When people plan on going to Asia for vacation, they don’t think about Japan, China or South Korea. Most of them, especially younger populations, prefer to start in Thailand. The country is considered the gateway to the tropical Southeast Asia region. It sits right in the middle geographically, and is in the center of every Asian country you may be interested in visiting. Most backpackers see Thailand as the starting point for their Asian backpacking escapade.
In 2017, around nine million tourists visited the land of smiles. The country is considered the region’s top spot for vacations and tourism. It offers a variety of delicious food, amazing culture, and impeccable nature. I, myself, got enticed by this majestic country. I’m pretty certain if you get there, you will learn a thing or two in life. I’m not sure if its culture shock, but here are some things I learned while travelling in Thailand.
Thailand can be cheap, very cheap, especially if you go with the flow of locals and live like a local. Bangkok, being the capital city, can be a little costly, but anywhere else in Thailand is a gem of affordability. As you explore the northern and southern part of Bangkok, you get to experience cheaper and more affordable cost of living. A livable, cheap guesthouse can be priced to as little as 200 Thai Baht or $6. In addition, you’ll never be hungry in Thailand, as long as you are up for exploring their street food. Food stalls can be found everywhere in the country, and prices are very affordable, with adequate service.
This might not just be an isolated case in the country, but I saw a lot of price discrimination for tourists. Almost all tourist spots have entrance fees and other additional expenses, especially in Bangkok, which is notorious for having different prices when it comes to tourists. The moment you start speaking in English, and they know you’re a tourist, the park and temple facilitators will ask for a price double the amount they would charge the locals. In local terms, foreigners are called “farangs”, and most certainly you get more expensive fees on many attractions. Maybe it’s their way of enticing local tourism?
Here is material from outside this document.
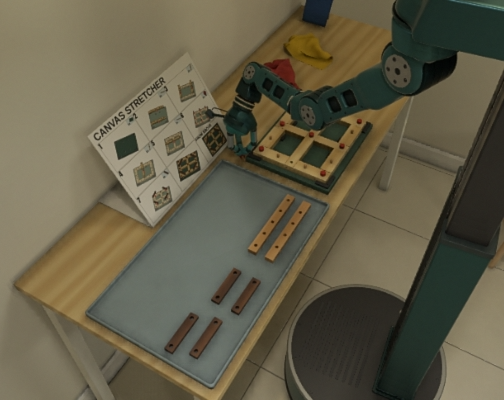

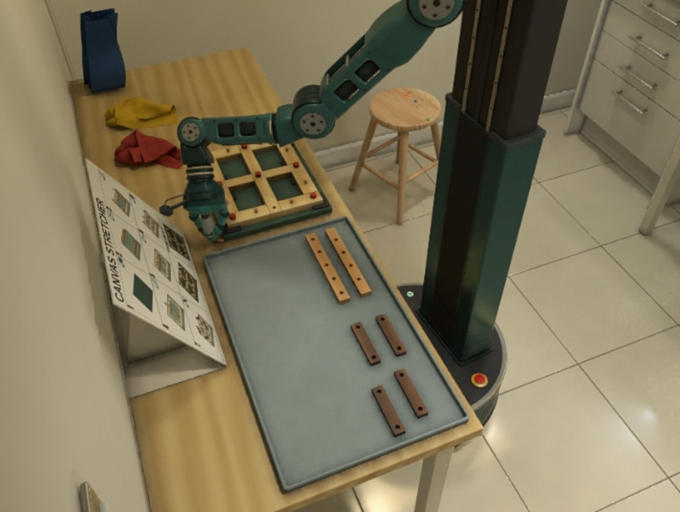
Probably induced by their warm climate, I find locals to very enthusiastic about shopping at malls. Malls, especially in Bangkok, are built almost side by side. Crosswalks are conveniently laid out for shoppers to cross from one establishment to the other. I got to hang out in a cozy coffee shop in the middle of the busy shopping district to people watch.
By all means, I don’t mean bringing a stun gun or pepper spray with you everywhere you go. Okay, maybe that should be a staple in your bag wherever you are; bad guys are everywhere. But in Thailand, you need an extra layer of financial security. The country is full of exciting activities to try and experience. Apart from getting super drunk in Kho San Road, you get to exceed some of your limitations, once you are in the midst of a beautiful scenic nature. I mean, you get to be brave enough, and feel encouraged, to do almost anything when you are in paradise.
I went kayaking in Krabi, south of Thailand; this beach area is filled with beautiful limestone and clear sparkling seas. Admittedly, I got too excited kayaking, and ended up going too far from where I planned to be, and ended up on the edges of sharp rocks. Unfortunately, I stumbled on them and got scratched up pretty bad. Worst of all, when I was trying to get back to my kayak, I touched a sea urchin and got stung. Fortunately for me, I was covered for medical expenses, and got the immediate medical attention I needed.
So, based on firsthand experience, I can wholeheartedly recommend you take steps to protect yourself, especially if you’re an older person, while visiting Thailand.
Bangkok roads have the tendency to be one big parking lot, especially in rush hour. So, if you ever want to go around and do some city touring, you might consider walking, as opposed to driving. Not only do you get away from insane traffic, but you also get to see sights you won’t normally see when riding in a cab or train. I believe walking around lets you immerse yourself in the country far better than any other mode of transportation.
I’m not sure about the quality of tap water in Thailand, but water bottles are everywhere. And they sell a lot of them in convenience stores. To top it off, for some reason, they even give you a straw for drinking. I mean, why? Not sure where that stems from, but I personally bought my own water bottle when I figured out this system. I think it’s safe to refill it in your hostel or hotel.